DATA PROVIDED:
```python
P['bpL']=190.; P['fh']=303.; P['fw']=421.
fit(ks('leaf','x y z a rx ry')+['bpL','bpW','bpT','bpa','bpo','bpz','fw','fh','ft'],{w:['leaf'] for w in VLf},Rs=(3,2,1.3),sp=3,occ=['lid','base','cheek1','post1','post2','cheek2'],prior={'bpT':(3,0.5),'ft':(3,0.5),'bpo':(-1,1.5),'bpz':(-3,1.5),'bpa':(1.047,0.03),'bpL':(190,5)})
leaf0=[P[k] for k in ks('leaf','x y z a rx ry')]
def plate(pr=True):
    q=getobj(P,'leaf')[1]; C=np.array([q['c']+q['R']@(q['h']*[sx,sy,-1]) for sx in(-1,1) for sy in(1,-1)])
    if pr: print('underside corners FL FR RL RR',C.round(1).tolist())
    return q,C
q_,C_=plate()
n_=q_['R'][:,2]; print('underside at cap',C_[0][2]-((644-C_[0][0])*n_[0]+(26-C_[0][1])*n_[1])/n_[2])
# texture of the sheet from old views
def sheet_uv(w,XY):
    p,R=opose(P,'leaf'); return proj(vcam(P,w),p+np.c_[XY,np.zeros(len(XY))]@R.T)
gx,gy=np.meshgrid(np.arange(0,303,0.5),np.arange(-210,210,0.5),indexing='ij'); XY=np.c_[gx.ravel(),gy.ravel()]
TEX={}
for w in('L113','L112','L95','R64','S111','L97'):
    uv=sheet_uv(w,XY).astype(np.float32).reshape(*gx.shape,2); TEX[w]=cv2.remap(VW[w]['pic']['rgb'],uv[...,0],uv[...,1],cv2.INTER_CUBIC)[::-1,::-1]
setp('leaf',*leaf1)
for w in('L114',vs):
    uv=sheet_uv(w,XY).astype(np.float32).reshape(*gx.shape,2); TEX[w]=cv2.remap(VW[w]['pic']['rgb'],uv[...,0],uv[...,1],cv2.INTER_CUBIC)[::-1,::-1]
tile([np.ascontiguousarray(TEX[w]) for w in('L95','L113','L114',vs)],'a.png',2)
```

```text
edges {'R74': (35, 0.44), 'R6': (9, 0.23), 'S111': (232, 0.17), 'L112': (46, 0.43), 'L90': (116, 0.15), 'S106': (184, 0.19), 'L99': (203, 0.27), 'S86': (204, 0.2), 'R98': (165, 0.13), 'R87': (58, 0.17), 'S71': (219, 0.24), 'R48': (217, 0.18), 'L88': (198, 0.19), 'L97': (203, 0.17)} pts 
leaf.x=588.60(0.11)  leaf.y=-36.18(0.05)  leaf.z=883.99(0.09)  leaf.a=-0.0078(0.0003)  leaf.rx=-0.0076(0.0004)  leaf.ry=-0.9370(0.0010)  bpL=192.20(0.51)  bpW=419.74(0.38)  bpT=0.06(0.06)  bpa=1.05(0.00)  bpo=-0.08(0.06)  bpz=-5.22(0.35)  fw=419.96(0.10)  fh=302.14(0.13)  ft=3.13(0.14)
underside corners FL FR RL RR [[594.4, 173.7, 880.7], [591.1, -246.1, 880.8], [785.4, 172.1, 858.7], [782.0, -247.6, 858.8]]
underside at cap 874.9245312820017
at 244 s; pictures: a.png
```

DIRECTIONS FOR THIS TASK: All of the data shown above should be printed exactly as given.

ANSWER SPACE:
```python
P['bpL']=190.; P['fh']=303.; P['fw']=421.
fit(ks('leaf','x y z a rx ry')+['bpL','bpW','bpT','bpa','bpo','bpz','fw','fh','ft'],{w:['leaf'] for w in VLf},Rs=(3,2,1.3),sp=3,occ=['lid','base','cheek1','post1','post2','cheek2'],prior={'bpT':(3,0.5),'ft':(3,0.5),'bpo':(-1,1.5),'bpz':(-3,1.5),'bpa':(1.047,0.03),'bpL':(190,5)})
leaf0=[P[k] for k in ks('leaf','x y z a rx ry')]
def plate(pr=True):
    q=getobj(P,'leaf')[1]; C=np.array([q['c']+q['R']@(q['h']*[sx,sy,-1]) for sx in(-1,1) for sy in(1,-1)])
    if pr: print('underside corners FL FR RL RR',C.round(1).tolist())
    return q,C
q_,C_=plate()
n_=q_['R'][:,2]; print('underside at cap',C_[0][2]-((644-C_[0][0])*n_[0]+(26-C_[0][1])*n_[1])/n_[2])
# texture of the sheet from old views
def sheet_uv(w,XY):
    p,R=opose(P,'leaf'); return proj(vcam(P,w),p+np.c_[XY,np.zeros(len(XY))]@R.T)
gx,gy=np.meshgrid(np.arange(0,303,0.5),np.arange(-210,210,0.5),indexing='ij'); XY=np.c_[gx.ravel(),gy.ravel()]
TEX={}
for w in('L113','L112','L95','R64','S111','L97'):
    uv=sheet_uv(w,XY).astype(np.float32).reshape(*gx.shape,2); TEX[w]=cv2.remap(VW[w]['pic']['rgb'],uv[...,0],uv[...,1],cv2.INTER_CUBIC)[::-1,::-1]
setp('leaf',*leaf1)
for w in('L114',vs):
    uv=sheet_uv(w,XY).astype(np.float32).reshape(*gx.shape,2); TEX[w]=cv2.remap(VW[w]['pic']['rgb'],uv[...,0],uv[...,1],cv2.INTER_CUBIC)[::-1,::-1]
tile([np.ascontiguousarray(TEX[w]) for w in('L95','L113','L114',vs)],'a.png',2)
```

```text
edges {'R74': (35, 0.44), 'R6': (9, 0.23), 'S111': (232, 0.17), 'L112': (46, 0.43), 'L90': (116, 0.15), 'S106': (184, 0.19), 'L99': (203, 0.27), 'S86': (204, 0.2), 'R98': (165, 0.13), 'R87': (58, 0.17), 'S71': (219, 0.24), 'R48': (217, 0.18), 'L88': (198, 0.19), 'L97': (203, 0.17)} pts 
leaf.x=588.60(0.11)  leaf.y=-36.18(0.05)  leaf.z=883.99(0.09)  leaf.a=-0.0078(0.0003)  leaf.rx=-0.0076(0.0004)  leaf.ry=-0.9370(0.0010)  bpL=192.20(0.51)  bpW=419.74(0.38)  bpT=0.06(0.06)  bpa=1.05(0.00)  bpo=-0.08(0.06)  bpz=-5.22(0.35)  fw=419.96(0.10)  fh=302.14(0.13)  ft=3.13(0.14)
underside corners FL FR RL RR [[594.4, 173.7, 880.7], [591.1, -246.1, 880.8], [785.4, 172.1, 858.7], [782.0, -247.6, 858.8]]
underside at cap 874.9245312820017
at 244 s; pictures: a.png
```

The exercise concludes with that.